When I teach in a clean classroom stocked with a gazillion supplies, I am thankful.

When I live in a community that offers free public education, free bus transportation, and is mandatory so all children can at least get through high school, I am thankful.

When I sleep with a ceiling fan over my head at night, I am thankful.

When I come in from the heat outside to an airconditioned house, I am thankful (even if it does cost me a fortune in the summer months!).

When I open the door to let my dogs out into the yard, I am thankful they have a yard.

When I cook on a stove without having to build a fire on the floor in my kitchen, I am thankful.

When I get a call from my husband in the middle of the day, I am thankful.

When I communicate with my husband via texts at any hour of the day whenever I want, I am thankful.

When I open my pantry, my refrigerator, and my freezer and find them fully stocked, I am thankful.

When I sit out on my front porch to start my day with peace and solitude (and prayer), I am thankful.

When my son and I talk about memories we made, I am thankful for the new connection between us.

When I look at current pictures of my son and his sister, I am thankful.

When I hug David's neck or run my fingers through his hair in the mornings, I am thankful.

When I sleep beside my husband in the same bed at night, I am thankful.

When I hang out at Six Flags for the day with just my two boys, I am thankful.

When we all eat dinner together as a family, I am thankful.

When my heart feels full, I am thankful.

When my son hangs out with his new Christian friends from our Guatemala trip, I am thankful.

When I can use my right hand, I am thankful.

When I see my dad progressing in his healing and recovery, I am thankful.

When I continue to get pictures from my sweet friend in Guatemala, I am thankful.

When I continue to get pictures from Spain of Laura and her mom, I am thankful.

I could go on and on. After all I experienced (and missed) on these two trips, how can I be anything but thankful?

Friday, August 4, 2017

What could've been

It was hard not to see my son and his sister together and not wonder what could've been.

It was hard to feel her hugs and not wonder what could've been.

It was hard to see pictures of the three of us together and not wonder what could've been.

But I'm so thankful to see what is and not have to wonder what could've been.

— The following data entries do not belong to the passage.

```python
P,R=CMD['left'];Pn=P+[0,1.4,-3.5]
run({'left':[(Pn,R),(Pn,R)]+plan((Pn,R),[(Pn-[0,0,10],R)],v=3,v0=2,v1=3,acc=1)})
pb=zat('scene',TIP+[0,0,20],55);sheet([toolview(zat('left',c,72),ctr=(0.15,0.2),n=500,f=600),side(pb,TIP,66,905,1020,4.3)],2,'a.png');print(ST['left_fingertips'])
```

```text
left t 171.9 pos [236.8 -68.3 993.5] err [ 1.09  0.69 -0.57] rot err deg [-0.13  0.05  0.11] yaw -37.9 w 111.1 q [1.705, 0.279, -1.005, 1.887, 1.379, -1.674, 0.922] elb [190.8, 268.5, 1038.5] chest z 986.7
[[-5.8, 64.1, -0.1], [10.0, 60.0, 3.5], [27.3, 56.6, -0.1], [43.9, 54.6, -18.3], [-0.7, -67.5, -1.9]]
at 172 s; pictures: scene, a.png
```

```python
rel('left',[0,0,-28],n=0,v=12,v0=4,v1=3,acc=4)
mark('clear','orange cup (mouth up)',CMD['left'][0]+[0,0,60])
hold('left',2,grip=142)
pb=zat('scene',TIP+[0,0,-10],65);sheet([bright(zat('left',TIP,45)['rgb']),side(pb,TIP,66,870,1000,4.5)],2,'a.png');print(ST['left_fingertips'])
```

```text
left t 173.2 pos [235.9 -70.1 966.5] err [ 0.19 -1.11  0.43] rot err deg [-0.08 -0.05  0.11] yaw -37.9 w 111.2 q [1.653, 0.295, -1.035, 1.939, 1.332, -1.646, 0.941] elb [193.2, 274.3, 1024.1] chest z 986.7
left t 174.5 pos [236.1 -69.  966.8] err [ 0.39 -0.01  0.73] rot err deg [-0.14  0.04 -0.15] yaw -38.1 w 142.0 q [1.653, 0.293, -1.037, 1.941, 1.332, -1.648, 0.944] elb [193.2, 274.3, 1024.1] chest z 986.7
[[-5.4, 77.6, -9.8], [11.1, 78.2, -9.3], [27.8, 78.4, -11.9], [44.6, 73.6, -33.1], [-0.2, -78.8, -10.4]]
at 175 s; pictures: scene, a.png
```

The adoption could have been successful, and she would have missed her beautiful life with a mom, an aunt, and grandparents and cousins to love and be loved on as an only child. She would have missed that undivided love and attention that she so deserved and needed that I never could have given her between three children.

The adoption could have been successful, and David may have struggled immensely as being the odd one out, the sibling that didn't grow up with the other two, that didn't share the same connection or memories.

The adoption could have failed, and I may never have connected with Julian, thus meaning I never would have known anything more about those kids.

The adoption could have failed, and I may not have ever known that Juan David would still need a family two and a half years later.

The adoption could have failed, and I might not have ever seen Colombia or known why God ever put Colombia on our hearts.

The adoption could have failed, and we may never have attempted adoption again.

The adoption could have failed, and I could have been left with a gaping hole in my heart, never knowing why.

Juan's adoption could have been successful, and we may have never known a thing about his sister again.

Juan's adoption could have been successful, and then we could have been left to wonder about his sister for the rest of his life, leaving a hole in his heart that could never be filled.

Our trip to Spain could have happened, but her mom could been guarded, keeping us at an arm's distance, not fully letting us in.

Our trip to Spain could have been successful, but we could have spent a ton of money, visited unfamiliar places, and left disconnected from the little girl we went to see.

Our trip to Spain could have been successful, but we could have hugged, said goodbye, and thanked God for closure, rather than an open door.

So rather than regret not seeing what could've been, I'm so grateful for what really is rather than all the scenarios of what could've been.